Acoustic measurements carried out in the field by the biologist also reveal the existence of another invisible threat: the ships that supply the farms and the generators of the feeding machines generate constant noise. "This noise can drive the threatened marine mammals, for example blue, humpback and sei whales and Peale's dolphins and Chilean dolphins, away and disrupt their communication in the ramified fjords and channels," explains Marc Timme from the Max Planck Institute for Dynamics and Self-Organization, who is co-supervising Heike Vester's doctoral thesis.
The north of the province of Aysén, where many salmon farms were shut down and abandoned due to the virus, also presents a bleak picture. "The diseased fish were obviously not disposed of properly and, in some cases, simply sunk in the water in plastic bags," reports Vester. Her photographs show discarded, dead and partly eaten salmon. "It would appear that this is how the virus managed to enter the ecosystem," concludes the biologist. It is not possible to quantify the effects of this infestation on the native flora and fauna.
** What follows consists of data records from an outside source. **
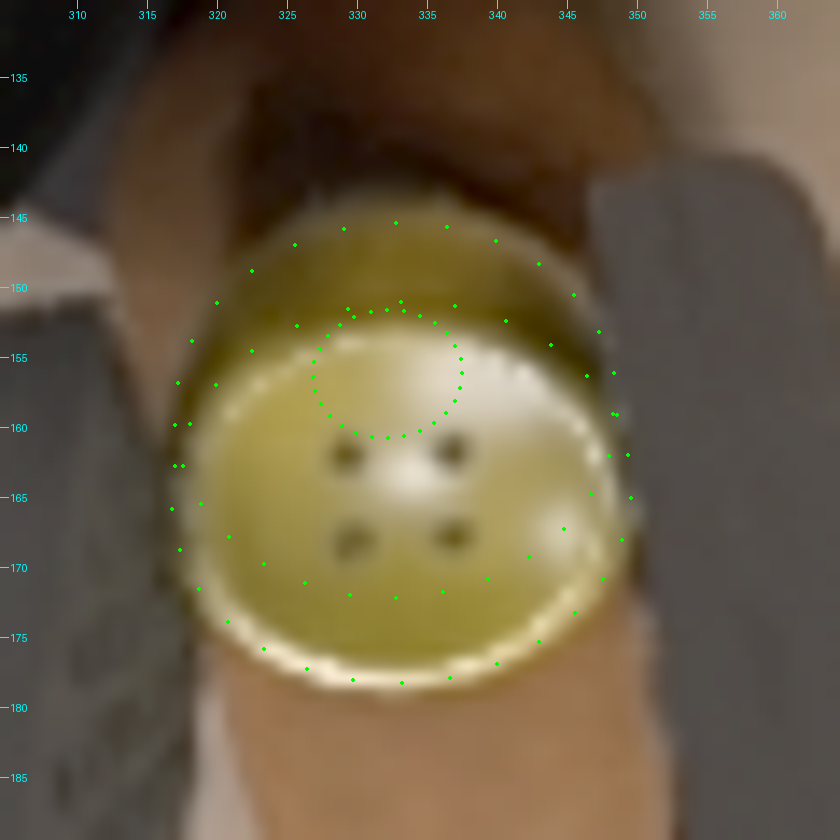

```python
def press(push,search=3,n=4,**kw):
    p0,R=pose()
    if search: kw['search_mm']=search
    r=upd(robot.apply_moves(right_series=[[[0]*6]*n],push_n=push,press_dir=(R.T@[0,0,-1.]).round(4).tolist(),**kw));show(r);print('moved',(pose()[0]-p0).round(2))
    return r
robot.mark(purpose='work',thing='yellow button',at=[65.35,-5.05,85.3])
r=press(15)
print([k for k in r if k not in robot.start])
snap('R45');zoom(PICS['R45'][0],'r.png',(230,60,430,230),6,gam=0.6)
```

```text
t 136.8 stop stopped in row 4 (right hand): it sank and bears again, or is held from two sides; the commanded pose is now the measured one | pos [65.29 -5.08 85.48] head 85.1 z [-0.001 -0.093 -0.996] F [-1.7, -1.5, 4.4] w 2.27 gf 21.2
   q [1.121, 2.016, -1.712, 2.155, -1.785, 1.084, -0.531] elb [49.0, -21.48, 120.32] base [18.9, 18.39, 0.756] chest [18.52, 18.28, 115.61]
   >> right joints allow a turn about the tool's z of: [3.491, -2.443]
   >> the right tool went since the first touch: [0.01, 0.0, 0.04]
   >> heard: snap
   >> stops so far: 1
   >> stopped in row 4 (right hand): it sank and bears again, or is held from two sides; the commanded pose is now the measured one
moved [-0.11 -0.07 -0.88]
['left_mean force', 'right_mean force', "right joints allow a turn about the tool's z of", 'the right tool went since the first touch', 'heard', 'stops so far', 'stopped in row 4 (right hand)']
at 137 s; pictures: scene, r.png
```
In their report published in the journal Nature, the Göttingen researchers suggest that the salmon industry, local fishermen and environmental protection organisations join forces in seeking a solution to this problem. A joint approach of this kind has already been tested in countries like Italy, Australia and the USA. The aim must be to ensure that, in addition to those of the salmon farms, the rights of the local fishermen and the environment are asserted. This is the only way that sustainable tourism can be established as a new sector with good prospects in the region.
The Max Planck Institute for Dynamics and Self-Organization in Göttingen researches complex systems from very wide-ranging areas in physics, information technology and biology. Heike Vester's research project involves the study of the complex communication between social whales, such as pilot and killer whales. As part of her study, the biologist has collected and compared sound recordings and behavioural studies from northern Norway and southern Chile with a view to identifying variations in the sound patterns of the two geographically divided populations. The aim of the study is to gain a better understanding of the composition and structure of the sounds and their use. This could contribute to the identification of important steps in the evolution and development of the formation of sounds by these animals. Heike Vester has visited Chile every year since 2008 on the invitation of the Chilean Center for Scientific Tourism to study how sustainable tourism could be developed there.